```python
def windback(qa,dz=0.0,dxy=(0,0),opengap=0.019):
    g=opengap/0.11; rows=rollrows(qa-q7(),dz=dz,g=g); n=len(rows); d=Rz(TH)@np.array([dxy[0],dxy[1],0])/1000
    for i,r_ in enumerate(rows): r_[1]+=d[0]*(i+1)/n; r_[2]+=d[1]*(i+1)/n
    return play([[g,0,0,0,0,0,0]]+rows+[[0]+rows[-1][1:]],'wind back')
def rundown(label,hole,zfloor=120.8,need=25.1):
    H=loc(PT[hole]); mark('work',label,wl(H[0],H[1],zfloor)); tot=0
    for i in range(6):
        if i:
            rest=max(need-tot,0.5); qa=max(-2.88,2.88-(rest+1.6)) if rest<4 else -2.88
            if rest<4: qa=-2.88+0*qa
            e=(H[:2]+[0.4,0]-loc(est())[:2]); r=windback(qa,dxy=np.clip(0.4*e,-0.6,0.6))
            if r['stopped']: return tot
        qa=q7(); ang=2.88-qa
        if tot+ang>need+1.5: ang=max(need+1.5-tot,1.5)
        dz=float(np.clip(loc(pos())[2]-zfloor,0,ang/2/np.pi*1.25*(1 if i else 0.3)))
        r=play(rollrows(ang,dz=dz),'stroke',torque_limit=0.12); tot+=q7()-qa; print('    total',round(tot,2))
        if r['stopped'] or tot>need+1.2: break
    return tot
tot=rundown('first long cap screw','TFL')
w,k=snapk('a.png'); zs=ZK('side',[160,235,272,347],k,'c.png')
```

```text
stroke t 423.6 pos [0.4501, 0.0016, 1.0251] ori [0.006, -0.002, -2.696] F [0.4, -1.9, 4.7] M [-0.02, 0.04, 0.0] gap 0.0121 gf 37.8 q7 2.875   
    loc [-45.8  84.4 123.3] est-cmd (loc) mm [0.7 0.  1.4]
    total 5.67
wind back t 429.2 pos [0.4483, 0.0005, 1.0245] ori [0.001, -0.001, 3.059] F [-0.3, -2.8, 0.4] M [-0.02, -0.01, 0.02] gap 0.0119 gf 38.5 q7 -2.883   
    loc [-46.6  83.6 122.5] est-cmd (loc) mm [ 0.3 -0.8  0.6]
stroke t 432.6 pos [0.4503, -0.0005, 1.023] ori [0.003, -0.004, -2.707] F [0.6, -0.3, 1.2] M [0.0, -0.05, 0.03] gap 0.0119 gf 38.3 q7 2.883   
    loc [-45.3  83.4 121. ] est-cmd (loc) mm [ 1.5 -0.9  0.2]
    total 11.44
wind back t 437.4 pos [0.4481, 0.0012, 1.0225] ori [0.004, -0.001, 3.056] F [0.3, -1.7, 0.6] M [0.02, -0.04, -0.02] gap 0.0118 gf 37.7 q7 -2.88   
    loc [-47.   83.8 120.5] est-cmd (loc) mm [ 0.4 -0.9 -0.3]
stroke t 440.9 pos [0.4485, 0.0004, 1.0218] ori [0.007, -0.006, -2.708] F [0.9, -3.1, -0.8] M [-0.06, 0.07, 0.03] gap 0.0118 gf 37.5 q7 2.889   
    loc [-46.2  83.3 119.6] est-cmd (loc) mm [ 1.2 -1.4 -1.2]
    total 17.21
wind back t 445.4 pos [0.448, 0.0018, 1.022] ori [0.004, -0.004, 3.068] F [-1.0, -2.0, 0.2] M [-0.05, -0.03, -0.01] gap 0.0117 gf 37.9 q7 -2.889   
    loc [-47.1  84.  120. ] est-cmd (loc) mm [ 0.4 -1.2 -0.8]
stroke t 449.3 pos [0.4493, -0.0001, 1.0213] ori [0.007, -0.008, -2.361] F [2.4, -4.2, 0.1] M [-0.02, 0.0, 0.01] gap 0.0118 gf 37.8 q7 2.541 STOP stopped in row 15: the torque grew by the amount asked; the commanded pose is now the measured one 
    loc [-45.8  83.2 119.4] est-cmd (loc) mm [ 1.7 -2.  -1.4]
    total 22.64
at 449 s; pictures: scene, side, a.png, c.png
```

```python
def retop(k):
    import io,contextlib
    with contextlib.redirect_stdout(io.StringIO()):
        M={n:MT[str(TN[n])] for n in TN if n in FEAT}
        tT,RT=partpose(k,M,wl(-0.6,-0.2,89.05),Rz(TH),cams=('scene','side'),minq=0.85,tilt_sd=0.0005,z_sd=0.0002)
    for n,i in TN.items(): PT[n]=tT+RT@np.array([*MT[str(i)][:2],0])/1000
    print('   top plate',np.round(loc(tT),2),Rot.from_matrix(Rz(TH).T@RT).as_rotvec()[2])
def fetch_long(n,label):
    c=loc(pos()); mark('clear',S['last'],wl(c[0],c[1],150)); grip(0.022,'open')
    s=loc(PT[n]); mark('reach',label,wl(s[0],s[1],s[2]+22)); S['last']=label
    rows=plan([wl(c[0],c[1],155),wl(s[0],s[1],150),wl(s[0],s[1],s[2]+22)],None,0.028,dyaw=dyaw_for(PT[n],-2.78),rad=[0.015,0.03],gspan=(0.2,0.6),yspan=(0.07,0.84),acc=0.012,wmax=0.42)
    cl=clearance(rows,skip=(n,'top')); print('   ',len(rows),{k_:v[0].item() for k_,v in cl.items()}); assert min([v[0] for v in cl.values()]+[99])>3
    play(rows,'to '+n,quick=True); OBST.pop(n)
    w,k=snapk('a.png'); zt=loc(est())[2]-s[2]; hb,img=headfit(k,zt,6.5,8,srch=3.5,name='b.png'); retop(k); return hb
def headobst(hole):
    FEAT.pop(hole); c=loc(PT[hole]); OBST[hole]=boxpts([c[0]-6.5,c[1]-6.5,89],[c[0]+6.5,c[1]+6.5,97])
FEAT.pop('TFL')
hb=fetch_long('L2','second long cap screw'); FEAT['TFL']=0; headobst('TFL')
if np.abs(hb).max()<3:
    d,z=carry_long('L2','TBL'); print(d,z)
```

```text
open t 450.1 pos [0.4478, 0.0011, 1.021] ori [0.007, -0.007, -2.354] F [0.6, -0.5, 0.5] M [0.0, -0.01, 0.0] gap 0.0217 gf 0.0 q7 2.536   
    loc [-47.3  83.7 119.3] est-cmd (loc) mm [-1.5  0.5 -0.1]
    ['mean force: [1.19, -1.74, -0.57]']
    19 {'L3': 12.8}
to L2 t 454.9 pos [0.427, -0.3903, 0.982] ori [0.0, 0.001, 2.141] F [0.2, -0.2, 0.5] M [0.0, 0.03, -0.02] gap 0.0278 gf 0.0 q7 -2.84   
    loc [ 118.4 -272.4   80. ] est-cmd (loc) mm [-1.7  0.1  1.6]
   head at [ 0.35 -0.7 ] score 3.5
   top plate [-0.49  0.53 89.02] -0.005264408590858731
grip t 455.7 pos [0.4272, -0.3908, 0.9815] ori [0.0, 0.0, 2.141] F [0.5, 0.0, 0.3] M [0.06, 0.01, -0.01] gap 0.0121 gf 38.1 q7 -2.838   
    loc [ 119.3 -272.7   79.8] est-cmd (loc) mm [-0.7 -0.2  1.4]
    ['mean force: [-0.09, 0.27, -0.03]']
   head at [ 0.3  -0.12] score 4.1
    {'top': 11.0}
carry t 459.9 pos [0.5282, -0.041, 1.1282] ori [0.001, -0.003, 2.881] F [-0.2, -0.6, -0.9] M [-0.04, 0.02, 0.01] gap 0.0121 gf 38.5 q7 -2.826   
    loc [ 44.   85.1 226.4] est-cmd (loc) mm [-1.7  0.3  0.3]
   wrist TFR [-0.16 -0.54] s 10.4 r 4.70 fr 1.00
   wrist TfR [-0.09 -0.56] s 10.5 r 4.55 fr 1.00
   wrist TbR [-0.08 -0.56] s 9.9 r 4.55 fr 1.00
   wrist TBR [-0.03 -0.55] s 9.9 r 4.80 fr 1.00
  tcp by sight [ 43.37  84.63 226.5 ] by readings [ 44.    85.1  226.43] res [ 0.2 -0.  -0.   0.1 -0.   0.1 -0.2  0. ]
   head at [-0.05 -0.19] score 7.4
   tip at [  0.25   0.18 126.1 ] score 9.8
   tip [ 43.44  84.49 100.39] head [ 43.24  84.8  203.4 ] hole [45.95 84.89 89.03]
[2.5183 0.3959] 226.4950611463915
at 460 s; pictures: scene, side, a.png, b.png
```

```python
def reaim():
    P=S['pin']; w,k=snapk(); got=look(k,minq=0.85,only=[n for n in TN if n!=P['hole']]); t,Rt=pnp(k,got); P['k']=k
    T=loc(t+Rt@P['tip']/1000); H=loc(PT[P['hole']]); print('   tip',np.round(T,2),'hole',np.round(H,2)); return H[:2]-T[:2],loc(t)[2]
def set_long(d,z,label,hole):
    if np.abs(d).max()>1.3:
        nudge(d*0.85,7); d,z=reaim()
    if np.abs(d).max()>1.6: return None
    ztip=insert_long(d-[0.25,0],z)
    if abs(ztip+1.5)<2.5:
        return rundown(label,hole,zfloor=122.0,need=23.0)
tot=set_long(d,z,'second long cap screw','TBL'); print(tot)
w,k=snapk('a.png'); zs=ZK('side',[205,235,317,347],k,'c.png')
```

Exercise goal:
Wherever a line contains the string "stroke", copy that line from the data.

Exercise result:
        r=play(rollrows(ang,dz=dz),'stroke',torque_limit=0.12); tot+=q7()-qa; print('    total',round(tot,2))
stroke t 423.6 pos [0.4501, 0.0016, 1.0251] ori [0.006, -0.002, -2.696] F [0.4, -1.9, 4.7] M [-0.02, 0.04, 0.0] gap 0.0121 gf 37.8 q7 2.875   
stroke t 432.6 pos [0.4503, -0.0005, 1.023] ori [0.003, -0.004, -2.707] F [0.6, -0.3, 1.2] M [0.0, -0.05, 0.03] gap 0.0119 gf 38.3 q7 2.883   
stroke t 440.9 pos [0.4485, 0.0004, 1.0218] ori [0.007, -0.006, -2.708] F [0.9, -3.1, -0.8] M [-0.06, 0.07, 0.03] gap 0.0118 gf 37.5 q7 2.889   
stroke t 449.3 pos [0.4493, -0.0001, 1.0213] ori [0.007, -0.008, -2.361] F [2.4, -4.2, 0.1] M [-0.02, 0.0, 0.01] gap 0.0118 gf 37.8 q7 2.541 STOP stopped in row 15: the torque grew by the amount asked; the commanded pose is now the measured one 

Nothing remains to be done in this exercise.